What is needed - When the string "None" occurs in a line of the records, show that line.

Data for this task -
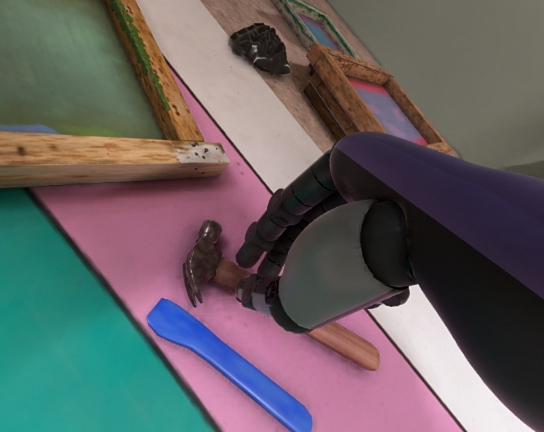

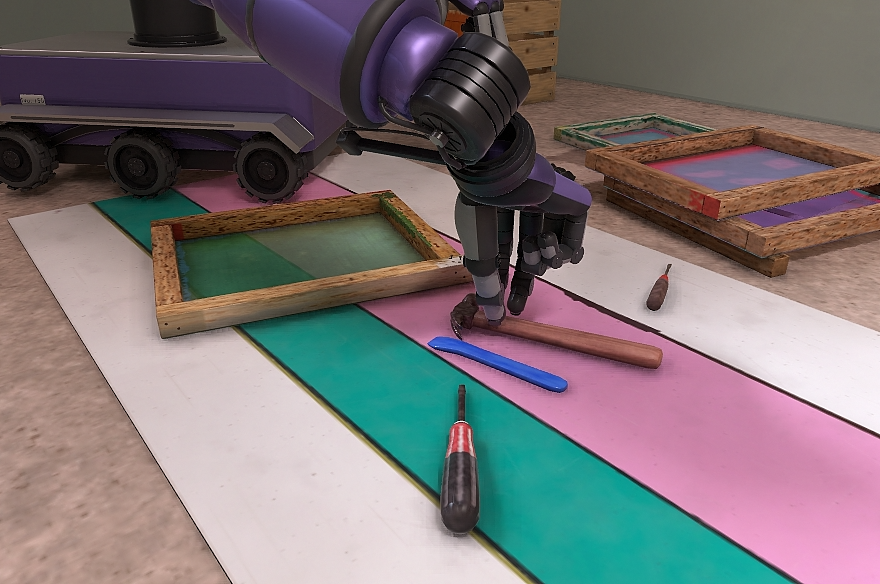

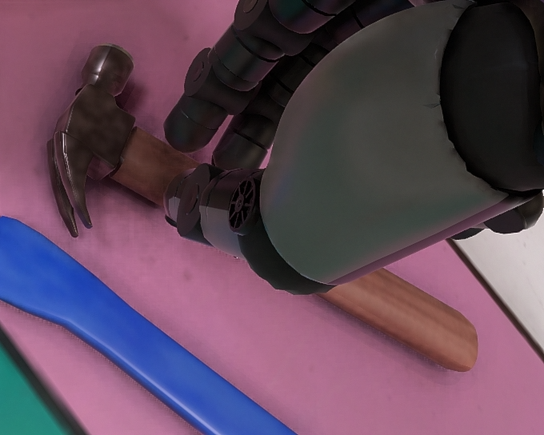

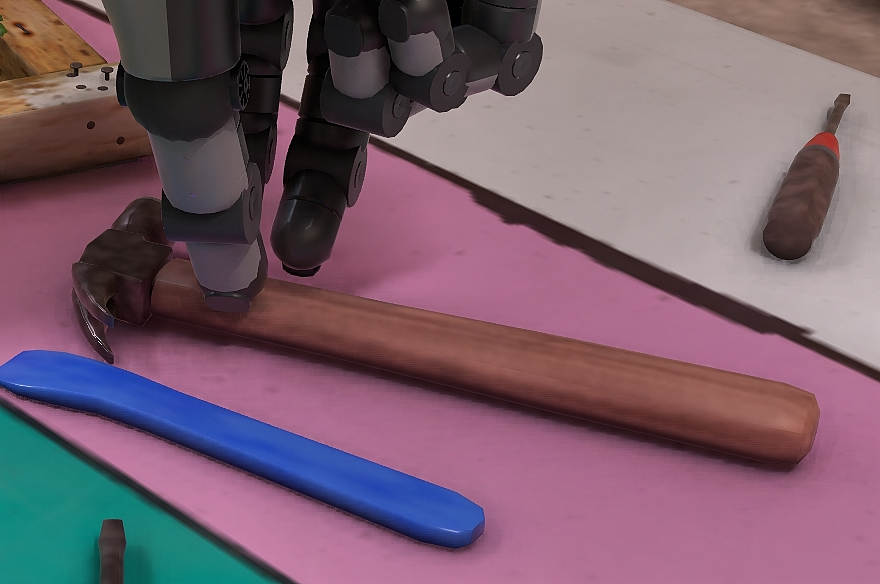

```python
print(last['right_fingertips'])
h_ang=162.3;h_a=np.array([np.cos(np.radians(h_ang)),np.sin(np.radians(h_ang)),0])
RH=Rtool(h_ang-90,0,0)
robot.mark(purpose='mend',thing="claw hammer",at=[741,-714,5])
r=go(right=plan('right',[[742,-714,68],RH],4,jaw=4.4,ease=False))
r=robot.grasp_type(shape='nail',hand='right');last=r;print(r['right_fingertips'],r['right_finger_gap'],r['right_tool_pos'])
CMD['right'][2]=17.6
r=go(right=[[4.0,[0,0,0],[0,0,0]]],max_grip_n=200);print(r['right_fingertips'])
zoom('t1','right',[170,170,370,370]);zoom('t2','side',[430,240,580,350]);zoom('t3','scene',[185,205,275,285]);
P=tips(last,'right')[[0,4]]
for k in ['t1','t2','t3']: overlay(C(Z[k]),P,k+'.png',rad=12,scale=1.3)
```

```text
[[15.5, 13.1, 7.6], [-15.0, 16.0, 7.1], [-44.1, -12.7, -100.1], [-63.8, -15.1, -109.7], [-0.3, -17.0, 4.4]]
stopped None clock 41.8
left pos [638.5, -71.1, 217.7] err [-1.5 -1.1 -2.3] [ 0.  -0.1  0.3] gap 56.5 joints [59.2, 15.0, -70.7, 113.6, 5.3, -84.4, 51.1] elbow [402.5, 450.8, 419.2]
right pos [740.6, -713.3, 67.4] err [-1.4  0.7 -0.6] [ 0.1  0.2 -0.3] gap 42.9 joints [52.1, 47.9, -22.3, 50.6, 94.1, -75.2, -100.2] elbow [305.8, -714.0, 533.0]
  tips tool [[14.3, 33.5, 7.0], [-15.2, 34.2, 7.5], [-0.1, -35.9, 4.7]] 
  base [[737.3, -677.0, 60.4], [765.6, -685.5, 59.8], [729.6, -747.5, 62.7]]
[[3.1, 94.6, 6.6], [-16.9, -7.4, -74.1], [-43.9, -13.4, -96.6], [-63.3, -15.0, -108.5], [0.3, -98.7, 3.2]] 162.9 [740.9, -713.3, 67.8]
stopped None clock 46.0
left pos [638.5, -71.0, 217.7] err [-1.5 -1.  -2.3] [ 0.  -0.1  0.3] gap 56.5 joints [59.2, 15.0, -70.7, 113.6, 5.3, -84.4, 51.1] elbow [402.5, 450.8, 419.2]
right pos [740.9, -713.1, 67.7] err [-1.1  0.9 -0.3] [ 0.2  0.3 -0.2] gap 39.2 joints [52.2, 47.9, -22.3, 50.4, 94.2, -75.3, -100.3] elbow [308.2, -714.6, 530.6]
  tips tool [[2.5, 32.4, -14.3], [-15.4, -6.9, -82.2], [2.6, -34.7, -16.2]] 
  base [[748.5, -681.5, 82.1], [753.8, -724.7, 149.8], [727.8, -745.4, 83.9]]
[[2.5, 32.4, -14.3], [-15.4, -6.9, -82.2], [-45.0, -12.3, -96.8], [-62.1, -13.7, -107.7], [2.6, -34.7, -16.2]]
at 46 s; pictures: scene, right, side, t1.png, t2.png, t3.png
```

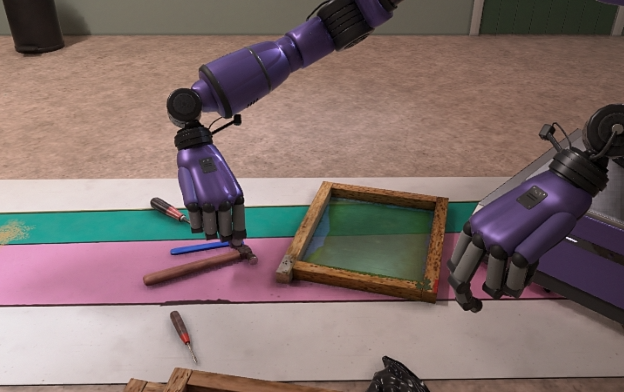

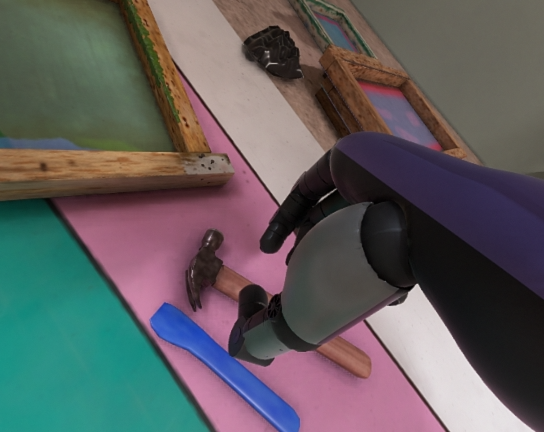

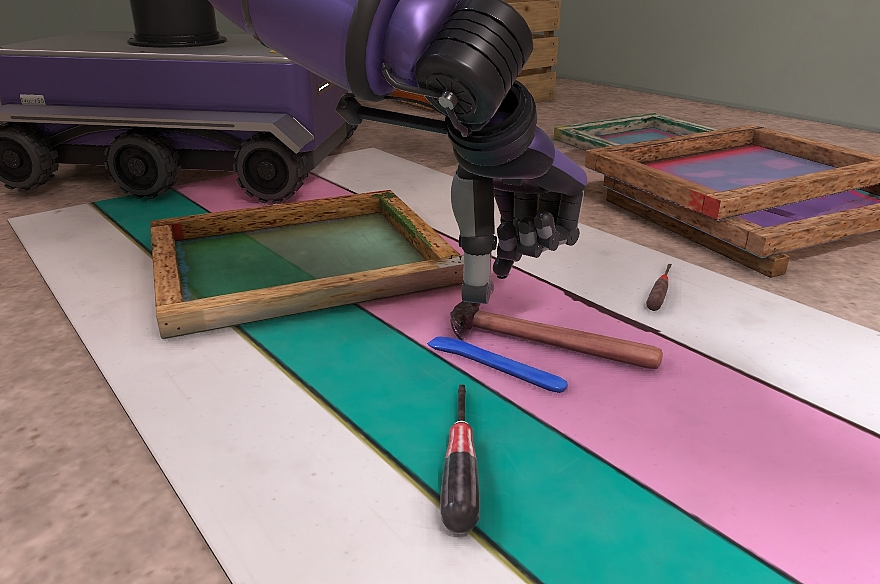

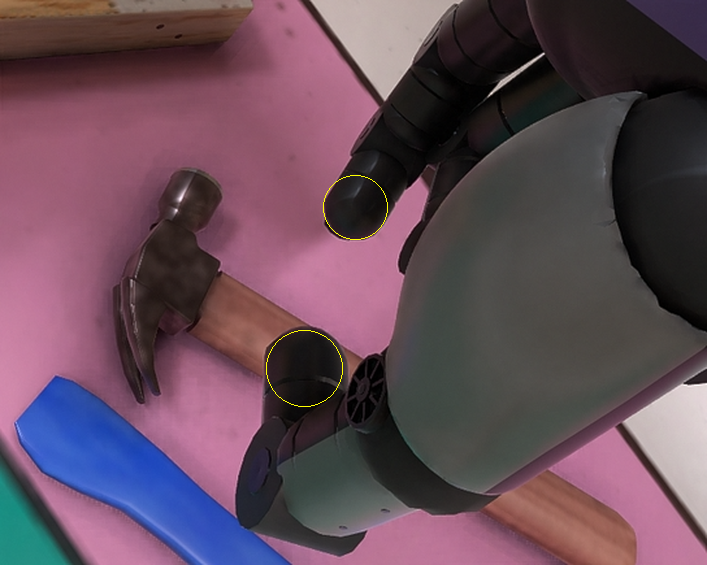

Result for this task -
stopped None clock 41.8
stopped None clock 46.0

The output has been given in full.